Öte yandan dün binlerce Sudanlı, başkent Hartum ve ülkenin diğer şehirlerinde kitlesel gösteriler düzenleyerek, HDK'ya karşı savaşan orduyu destekledi. HDK ise, ülkedeki savaşı sona erdirmek için gösterdiği çabaları boşa çıkarmak amacıyla uluslararası toplumun önünde vatandaşları istismar etmemesi konusunda uyarıda bulundu.

Yürüyüşler, Sudan ordusu ile birlikte savaşan silahlı gruplar ve İslamcı hareketlerle koordineli olarak Seferberlik ve Halk Direnişi Yüksek Komitesi’nin çağrısı üzerine düzenlendi.

efrgt
Cumartesi günü Port Sudan'da ordu yanlısı yürüyüş (AFP)
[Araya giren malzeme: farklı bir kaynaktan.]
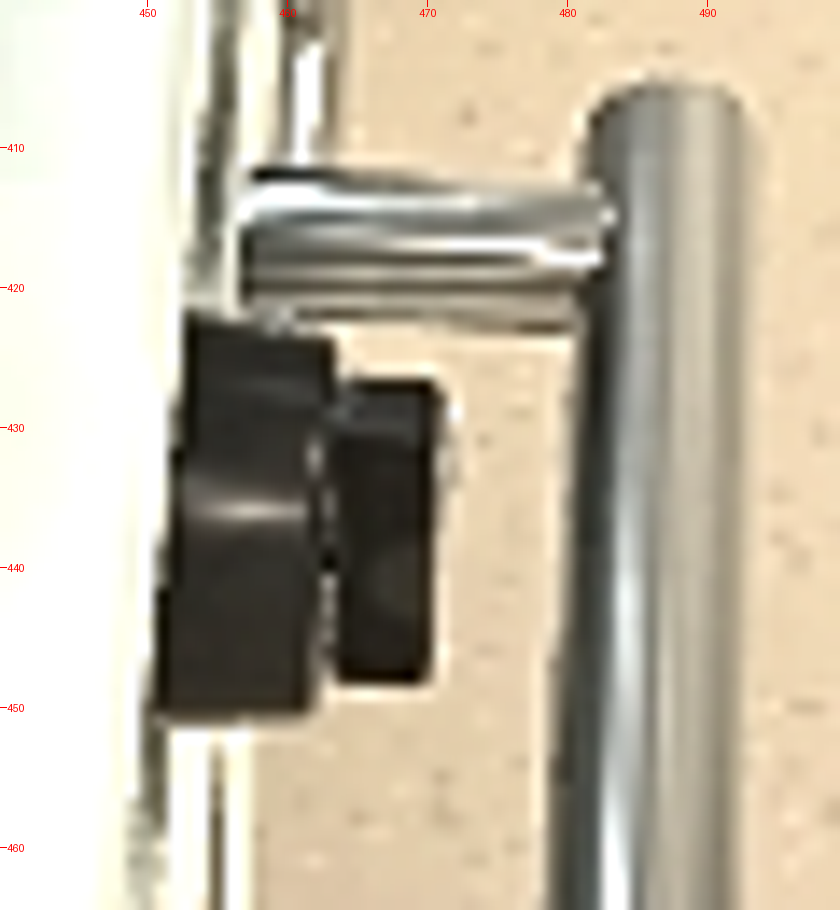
Seferberlik ve Halk Direnişi Yüksek Komitesi lideri Korgenereal Beşir Mekki el-Bahi, geçtğimiz ay, Kordofan’ın tüm cephelerinde orduyu desteklemek için genel seferberlik ilan edildiğini ve bazı eyaletlerde eğitim kamplarının açıldığını duyurdu.

Bahi, komite tarafından yayınlanan açıklamasında şunları söyledi:

“Bu yaygın halk ayaklanması, Sudan halkının gerçek iradesini yansıtıyor ve ulusal devlet kurumlarının üzerinde hiçbir meşruiyet olmadığını teyit ediyor.”

Şarku’l Avsat, aralarında Hartum, Port Sudan, Medeni, Dongola, Sennar ve Halfa’nın bulunduğu, Sudan ordusunun kontrolündeki eyaletlerin başkentlerinde düzenlenen yürüyüşleri yerinde takip etti.

HDK'nın yaygın ihlallerine tanık olan El Cezire eyaletinin merkezindeki onlarca belde ve küçük köyde de dayanışma gösterileri düzenlendi.

Protestocular, Sudan ordusuna destek çağrısı yapan pankartlar açarken ‘Tek ordu, tek halk’ sloganları attı. Bazı protestocular ise HDK'nın terör örgütü olarak sınıflandırılması çağrısında bulunan sloganlar attı.

Öte yandan başta Sivil Demokratik Devrimci Güçler İttifakı (Sumud) olmak üzere savaş karşıtı güçler, ‘Barışa ve demokrasiye evet. Savaşa, askeri yönetime hayır’ sloganıyla sosyal medyada yaygın olarak paylaşımların yapıldığı bir kampanya başlattı.